Following high yield debt is an excellent way to time market swings. A high yield bond (non-investment-grade bond, speculative-grade bond, or junk bond) is a bond that is rated below investment grade. These bonds have a higher risk of default and so they pay a higher yield than better quality bonds. Bonds rated below BBB− are called speculative grade bonds, or “junk” bonds, and fall into the category of high yield debt.
Recessions increase the possibility of default in speculative-grade bonds.
The number of companies issuing high yield debt is abnormally high for August. What is happening is that investors are anticipating higher rates from the Federal Reserve and so the higher yields of safer investment grade bonds start to come into greater competition with junk bonds. It’s the crowding out effect.
Tesla and other debt heavy corporations are front-running the crowding out effect by issuing as much junk bonds as they can before more interest rate hikes occur. You can read about rising junk bond issuance here.
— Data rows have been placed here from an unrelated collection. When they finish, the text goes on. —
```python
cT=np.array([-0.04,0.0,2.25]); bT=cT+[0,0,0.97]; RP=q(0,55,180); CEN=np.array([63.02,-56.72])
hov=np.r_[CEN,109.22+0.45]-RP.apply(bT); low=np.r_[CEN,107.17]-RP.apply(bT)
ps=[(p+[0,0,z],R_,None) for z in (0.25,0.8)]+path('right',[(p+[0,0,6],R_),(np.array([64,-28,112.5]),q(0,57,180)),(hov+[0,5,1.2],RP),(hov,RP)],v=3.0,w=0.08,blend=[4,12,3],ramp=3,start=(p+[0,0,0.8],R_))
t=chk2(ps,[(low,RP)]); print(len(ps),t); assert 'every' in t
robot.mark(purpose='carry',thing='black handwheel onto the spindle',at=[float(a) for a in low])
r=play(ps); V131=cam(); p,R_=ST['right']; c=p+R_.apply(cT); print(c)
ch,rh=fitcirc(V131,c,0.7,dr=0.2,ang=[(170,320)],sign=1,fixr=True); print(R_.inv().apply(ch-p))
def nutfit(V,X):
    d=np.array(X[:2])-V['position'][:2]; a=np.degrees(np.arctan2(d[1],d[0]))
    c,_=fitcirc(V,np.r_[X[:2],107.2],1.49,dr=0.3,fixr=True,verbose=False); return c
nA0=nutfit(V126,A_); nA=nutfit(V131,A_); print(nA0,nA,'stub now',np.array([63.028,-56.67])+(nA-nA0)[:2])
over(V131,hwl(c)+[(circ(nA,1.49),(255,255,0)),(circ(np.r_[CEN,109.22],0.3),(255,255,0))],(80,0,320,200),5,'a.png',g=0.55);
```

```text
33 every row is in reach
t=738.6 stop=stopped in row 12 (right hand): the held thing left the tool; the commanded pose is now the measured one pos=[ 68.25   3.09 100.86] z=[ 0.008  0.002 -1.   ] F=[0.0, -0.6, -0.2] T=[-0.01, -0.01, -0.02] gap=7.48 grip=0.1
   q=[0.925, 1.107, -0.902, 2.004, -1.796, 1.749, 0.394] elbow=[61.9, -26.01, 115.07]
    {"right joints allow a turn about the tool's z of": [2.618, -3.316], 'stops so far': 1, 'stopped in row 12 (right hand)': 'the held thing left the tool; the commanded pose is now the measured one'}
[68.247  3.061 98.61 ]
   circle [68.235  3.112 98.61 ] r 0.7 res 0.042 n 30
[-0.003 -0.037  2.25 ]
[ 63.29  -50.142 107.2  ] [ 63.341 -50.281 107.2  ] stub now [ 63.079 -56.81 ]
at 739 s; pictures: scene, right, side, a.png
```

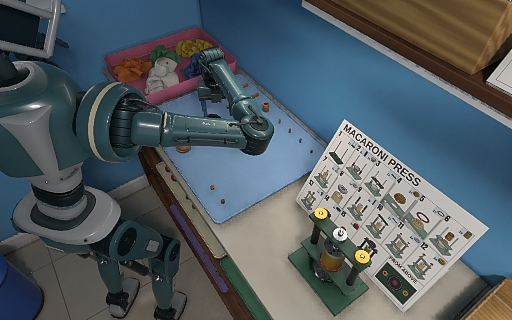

You have to be careful not to equate junk bonds in foreign countries with those issued in the US. In emerging markets like China and Vietnam, bonds have become increasingly important as financing options because access to traditional bank credits is limited, especially if borrowers are non-state corporations.
High Yield Debt Chart
Junk bonds act as a barometer for risk on versus risk off. In a risk on environment, investors chase after maximum yield and so they buy high yield debt. Junk bond investors are not too worried about a recession or default on their junk bonds. In a risk off environment, investors sell out of high yield debt and move to safer, lower yielding assets.
When non-investment-grade bonds spike up or down, the S&P 500 has a tendency to follow within 3 to 5 days.
Last week the high yield debt chart (HYG) spiked higher which is a bullish signal for the S&P 500 over the next 3 to 5 day period.